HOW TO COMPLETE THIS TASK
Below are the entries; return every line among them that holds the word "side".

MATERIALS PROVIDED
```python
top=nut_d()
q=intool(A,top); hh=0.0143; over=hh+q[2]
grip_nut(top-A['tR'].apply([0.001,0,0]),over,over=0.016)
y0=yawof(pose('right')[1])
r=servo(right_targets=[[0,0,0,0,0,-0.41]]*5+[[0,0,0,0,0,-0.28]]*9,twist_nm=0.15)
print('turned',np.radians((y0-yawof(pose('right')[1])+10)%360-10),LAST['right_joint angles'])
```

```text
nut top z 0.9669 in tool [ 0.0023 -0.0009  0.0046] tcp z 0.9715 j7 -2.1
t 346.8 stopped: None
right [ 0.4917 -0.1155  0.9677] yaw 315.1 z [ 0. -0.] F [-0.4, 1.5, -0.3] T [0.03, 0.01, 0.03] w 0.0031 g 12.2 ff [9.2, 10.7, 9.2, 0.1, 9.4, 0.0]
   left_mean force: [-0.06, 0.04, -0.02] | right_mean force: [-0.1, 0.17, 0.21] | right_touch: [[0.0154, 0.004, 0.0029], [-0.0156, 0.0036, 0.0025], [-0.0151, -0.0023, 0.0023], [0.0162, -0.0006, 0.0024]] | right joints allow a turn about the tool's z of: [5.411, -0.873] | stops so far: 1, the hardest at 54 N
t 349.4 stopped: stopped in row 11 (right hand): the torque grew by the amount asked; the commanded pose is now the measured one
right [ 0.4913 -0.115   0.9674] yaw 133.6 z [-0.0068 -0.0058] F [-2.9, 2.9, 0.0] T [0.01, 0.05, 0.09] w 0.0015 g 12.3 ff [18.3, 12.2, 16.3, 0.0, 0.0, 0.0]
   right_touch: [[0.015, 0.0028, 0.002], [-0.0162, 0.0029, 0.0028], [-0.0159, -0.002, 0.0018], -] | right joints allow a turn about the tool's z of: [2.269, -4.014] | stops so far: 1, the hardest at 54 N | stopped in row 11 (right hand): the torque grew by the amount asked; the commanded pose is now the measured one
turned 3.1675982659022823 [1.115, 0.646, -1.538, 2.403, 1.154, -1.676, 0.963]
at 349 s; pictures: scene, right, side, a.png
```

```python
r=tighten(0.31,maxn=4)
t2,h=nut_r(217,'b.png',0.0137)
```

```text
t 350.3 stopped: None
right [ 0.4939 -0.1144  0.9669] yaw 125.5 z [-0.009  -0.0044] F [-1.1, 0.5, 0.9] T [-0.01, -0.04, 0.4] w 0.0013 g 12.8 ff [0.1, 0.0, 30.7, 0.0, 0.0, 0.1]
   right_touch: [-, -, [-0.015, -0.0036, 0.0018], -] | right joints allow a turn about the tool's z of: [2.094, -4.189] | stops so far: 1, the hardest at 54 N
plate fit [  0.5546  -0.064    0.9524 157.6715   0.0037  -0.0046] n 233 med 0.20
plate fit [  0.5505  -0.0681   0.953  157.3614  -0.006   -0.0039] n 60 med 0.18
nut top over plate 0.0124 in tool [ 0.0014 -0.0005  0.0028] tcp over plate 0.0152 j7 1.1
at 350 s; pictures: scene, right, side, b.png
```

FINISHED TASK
at 349 s; pictures: scene, right, side, a.png
at 350 s; pictures: scene, right, side, b.png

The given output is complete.